Literate Programming

Literate programming is a programming paradigm introduced in 1984 by Donald Knuth [Knuth, 1984], in which a computer program is presented as an explanation of how it works in natural language, interwoven with the code it describes. By combining prose and source code, literate programming facilitates the communication of computational thinking, making it particularly valuable in educational settings. Typically, a markup language is used to format explanatory text blocks, and a programming language is embedded for executable code blocks.

Note

This section uses Python code as an example to demonstrate how to incorporate interactivity into literate programming. Users can run code and view outputs directly on the page without navigating elsewhere by clicking the –> Live Code button at the top of this page. The interactivity is powered by a kernel hosted on the MyBinder service.

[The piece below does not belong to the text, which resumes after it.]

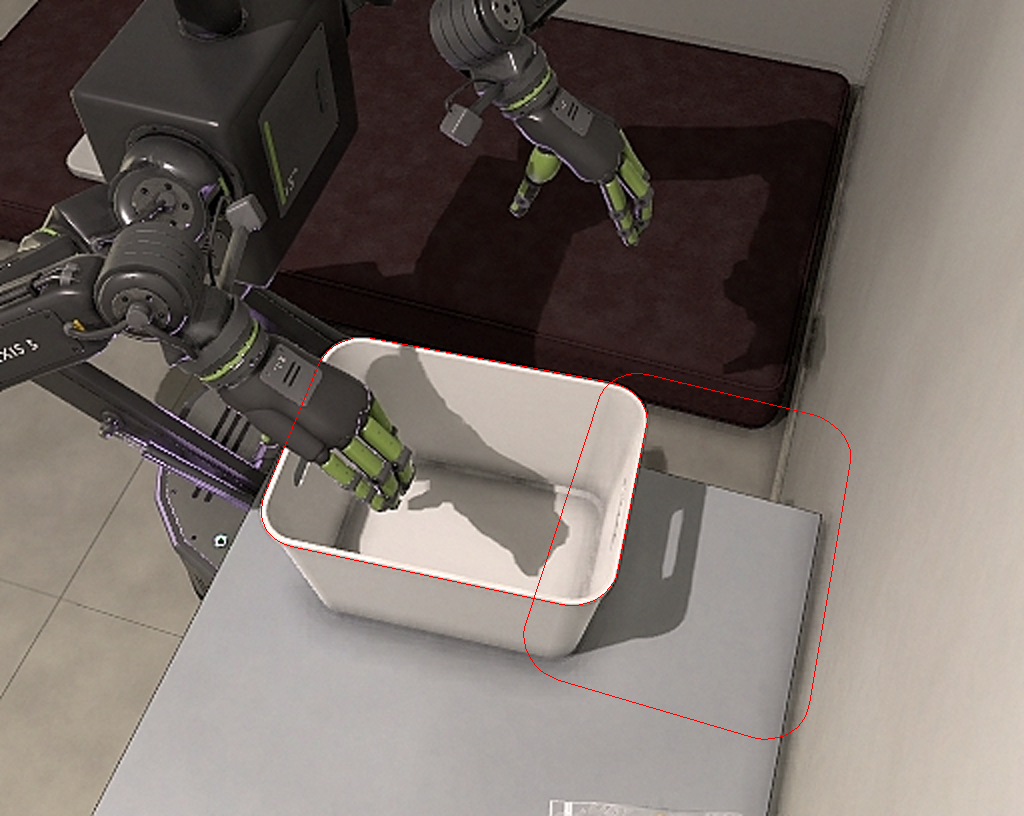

• Example 1: Single Code Cell

In literate programming, we combine explanatory text and source code to clarify the details of a computation as it is being developed. Jupyter Book, the tool used to create this book, can be viewed as a type of literate programming environment. We can store and execute the code in this chapter directly on this webpage. Here is a simple Python code cell that calculates the factorial of 5.

def factorial(n):
    return 1 if n == 0 else n * factorial(n-1)

factorial(5)

120

• Example 2: Creating a Plot

In this example, we introduce a dataset and demonstrate how to visualize it using a histogram. You can also try adjusting various parameters, such as the number of bins or the dataset size, to explore how they affect the plot.

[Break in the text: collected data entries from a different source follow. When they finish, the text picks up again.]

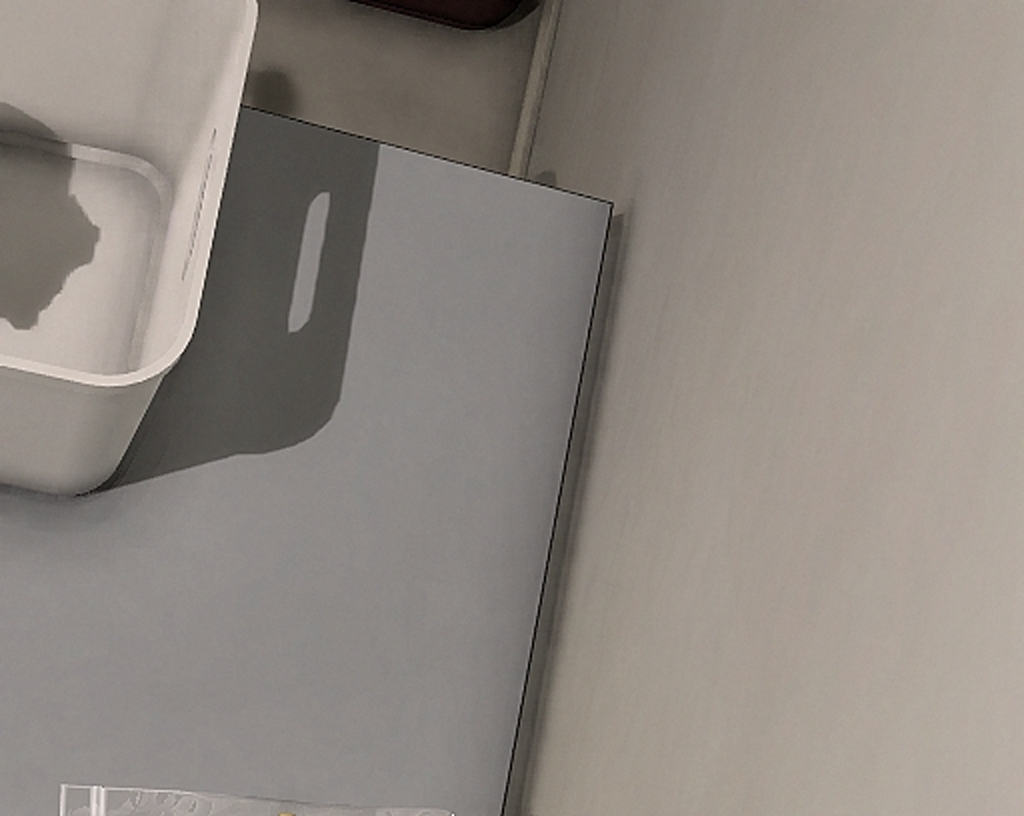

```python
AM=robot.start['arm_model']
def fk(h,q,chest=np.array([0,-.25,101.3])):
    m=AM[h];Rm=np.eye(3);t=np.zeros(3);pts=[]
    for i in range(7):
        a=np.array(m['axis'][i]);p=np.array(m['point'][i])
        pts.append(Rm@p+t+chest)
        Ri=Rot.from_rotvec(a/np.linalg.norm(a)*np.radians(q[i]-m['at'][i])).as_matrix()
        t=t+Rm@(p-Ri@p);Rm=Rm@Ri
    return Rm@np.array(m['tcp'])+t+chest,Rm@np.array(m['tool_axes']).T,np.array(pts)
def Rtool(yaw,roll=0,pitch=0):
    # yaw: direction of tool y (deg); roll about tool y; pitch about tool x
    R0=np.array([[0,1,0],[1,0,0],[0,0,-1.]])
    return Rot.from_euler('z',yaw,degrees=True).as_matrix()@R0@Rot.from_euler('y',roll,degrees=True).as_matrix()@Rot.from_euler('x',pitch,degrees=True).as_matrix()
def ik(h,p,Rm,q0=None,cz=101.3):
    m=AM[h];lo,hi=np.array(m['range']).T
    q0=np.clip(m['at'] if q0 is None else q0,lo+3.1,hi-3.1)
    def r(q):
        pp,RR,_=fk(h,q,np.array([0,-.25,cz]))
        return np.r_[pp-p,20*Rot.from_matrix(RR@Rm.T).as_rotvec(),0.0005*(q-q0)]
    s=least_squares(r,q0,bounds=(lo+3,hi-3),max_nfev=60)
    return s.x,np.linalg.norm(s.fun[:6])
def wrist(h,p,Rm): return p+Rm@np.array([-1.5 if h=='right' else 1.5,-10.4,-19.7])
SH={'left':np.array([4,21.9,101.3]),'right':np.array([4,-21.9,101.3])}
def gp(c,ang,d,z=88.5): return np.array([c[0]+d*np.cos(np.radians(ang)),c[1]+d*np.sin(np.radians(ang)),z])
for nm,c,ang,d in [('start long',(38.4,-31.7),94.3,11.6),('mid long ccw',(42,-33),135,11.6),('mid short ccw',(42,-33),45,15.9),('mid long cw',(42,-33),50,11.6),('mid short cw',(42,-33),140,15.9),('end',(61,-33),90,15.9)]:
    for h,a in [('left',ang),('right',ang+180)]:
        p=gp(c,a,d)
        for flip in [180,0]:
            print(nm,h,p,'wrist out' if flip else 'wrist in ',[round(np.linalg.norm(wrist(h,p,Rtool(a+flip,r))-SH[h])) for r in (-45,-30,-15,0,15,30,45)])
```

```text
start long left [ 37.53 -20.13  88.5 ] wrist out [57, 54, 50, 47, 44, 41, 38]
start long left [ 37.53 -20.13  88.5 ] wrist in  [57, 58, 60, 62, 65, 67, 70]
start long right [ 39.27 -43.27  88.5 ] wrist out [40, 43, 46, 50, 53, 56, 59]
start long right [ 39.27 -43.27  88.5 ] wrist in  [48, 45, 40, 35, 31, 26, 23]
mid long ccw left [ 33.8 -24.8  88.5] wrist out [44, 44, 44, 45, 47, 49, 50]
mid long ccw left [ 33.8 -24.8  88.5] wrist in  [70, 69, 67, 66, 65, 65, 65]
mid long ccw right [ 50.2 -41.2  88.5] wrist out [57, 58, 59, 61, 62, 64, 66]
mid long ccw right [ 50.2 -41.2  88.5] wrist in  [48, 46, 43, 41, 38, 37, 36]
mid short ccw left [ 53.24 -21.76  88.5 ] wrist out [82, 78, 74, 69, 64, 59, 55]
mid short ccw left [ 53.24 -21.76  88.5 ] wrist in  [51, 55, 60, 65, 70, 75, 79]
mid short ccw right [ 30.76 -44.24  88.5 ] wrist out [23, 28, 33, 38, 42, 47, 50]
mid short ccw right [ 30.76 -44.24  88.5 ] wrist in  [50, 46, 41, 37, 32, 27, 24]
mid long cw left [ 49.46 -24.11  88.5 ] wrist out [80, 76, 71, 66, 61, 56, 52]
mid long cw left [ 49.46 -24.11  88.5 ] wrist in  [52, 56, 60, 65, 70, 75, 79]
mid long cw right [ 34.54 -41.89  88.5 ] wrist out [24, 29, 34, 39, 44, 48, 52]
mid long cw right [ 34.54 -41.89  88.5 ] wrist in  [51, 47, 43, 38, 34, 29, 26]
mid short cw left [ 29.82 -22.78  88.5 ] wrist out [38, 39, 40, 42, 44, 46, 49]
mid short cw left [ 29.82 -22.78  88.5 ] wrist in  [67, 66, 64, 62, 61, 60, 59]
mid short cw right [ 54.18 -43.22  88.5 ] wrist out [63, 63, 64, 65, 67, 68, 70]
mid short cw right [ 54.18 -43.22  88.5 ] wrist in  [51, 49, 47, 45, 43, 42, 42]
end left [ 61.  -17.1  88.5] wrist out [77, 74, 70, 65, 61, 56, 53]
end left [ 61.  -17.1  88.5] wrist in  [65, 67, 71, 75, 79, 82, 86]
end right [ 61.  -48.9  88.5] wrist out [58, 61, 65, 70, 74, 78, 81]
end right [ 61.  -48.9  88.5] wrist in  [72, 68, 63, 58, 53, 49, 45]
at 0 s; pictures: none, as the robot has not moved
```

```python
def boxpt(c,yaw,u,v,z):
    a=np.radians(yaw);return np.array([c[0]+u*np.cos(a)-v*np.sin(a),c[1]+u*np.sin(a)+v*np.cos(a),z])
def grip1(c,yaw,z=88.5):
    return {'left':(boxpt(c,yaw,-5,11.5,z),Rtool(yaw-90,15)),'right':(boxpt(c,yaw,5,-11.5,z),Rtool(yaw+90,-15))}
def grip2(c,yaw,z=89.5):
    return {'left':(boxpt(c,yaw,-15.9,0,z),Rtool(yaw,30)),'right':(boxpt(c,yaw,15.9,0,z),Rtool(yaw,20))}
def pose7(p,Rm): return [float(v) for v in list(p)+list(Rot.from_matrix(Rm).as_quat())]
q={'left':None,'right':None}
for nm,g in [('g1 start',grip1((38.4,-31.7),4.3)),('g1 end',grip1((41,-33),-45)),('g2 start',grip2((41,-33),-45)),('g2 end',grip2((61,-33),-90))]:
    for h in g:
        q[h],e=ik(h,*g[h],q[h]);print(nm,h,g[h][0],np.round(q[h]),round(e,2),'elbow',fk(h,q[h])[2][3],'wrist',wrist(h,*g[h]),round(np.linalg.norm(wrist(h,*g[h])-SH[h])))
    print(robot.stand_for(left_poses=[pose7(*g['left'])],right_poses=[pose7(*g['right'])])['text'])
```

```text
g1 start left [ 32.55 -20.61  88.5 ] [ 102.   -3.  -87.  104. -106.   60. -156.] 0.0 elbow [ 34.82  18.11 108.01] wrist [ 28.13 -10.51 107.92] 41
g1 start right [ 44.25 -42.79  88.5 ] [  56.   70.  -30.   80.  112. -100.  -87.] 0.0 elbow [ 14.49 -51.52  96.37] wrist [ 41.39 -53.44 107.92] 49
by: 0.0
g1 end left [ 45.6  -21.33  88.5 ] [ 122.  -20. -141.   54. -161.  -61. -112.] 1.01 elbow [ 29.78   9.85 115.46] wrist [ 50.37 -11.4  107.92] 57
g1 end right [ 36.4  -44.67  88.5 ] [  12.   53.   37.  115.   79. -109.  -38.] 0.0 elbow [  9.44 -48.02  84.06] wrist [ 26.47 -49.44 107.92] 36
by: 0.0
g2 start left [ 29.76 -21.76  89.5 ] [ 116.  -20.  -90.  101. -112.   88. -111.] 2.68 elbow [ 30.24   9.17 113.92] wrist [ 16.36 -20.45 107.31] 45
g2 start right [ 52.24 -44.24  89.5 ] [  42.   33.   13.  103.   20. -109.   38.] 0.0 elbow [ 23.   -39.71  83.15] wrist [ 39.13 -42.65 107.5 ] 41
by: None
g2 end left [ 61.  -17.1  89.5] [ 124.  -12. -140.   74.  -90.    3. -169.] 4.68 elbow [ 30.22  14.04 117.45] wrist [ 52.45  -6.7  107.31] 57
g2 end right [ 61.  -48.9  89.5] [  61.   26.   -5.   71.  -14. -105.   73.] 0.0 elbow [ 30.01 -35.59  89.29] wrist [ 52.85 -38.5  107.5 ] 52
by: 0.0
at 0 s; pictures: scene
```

import matplotlib.pyplot as plt
import numpy as np

data = np.random.normal(loc=0, scale=1, size=1000)

plt.hist(data, bins=30)
plt.title('Histogram of Normally Distributed Data')
plt.xlabel('Value')
plt.ylabel('Frequency')
plt.show()

As you can see, this example demonstrates how Python code can be combined with descriptive text in a literate programming environment. This allows users to modify parameters and instantly observe their effects on the plot, making this approach ideal for interactive and exploratory data analysis.

MATLAB Live Editor

MATLAB, a popular programming language in STEM research, provides the MATLAB Live Editor as a tool to create MATLAB Live Scripts. These scripts, identified by the .mlx file extension, integrate formatted text and computational code into a single, publishable file. Within these scripts, a simplified version of Markdown and LaTeX is used to format text. MATLAB Live Scripts can be created both locally with the desktop version of MATLAB and online using MATLAB Online, making them convenient for instructional use and collaboration.

Fig. 1 The screenshot for the MATLAB Live Editor.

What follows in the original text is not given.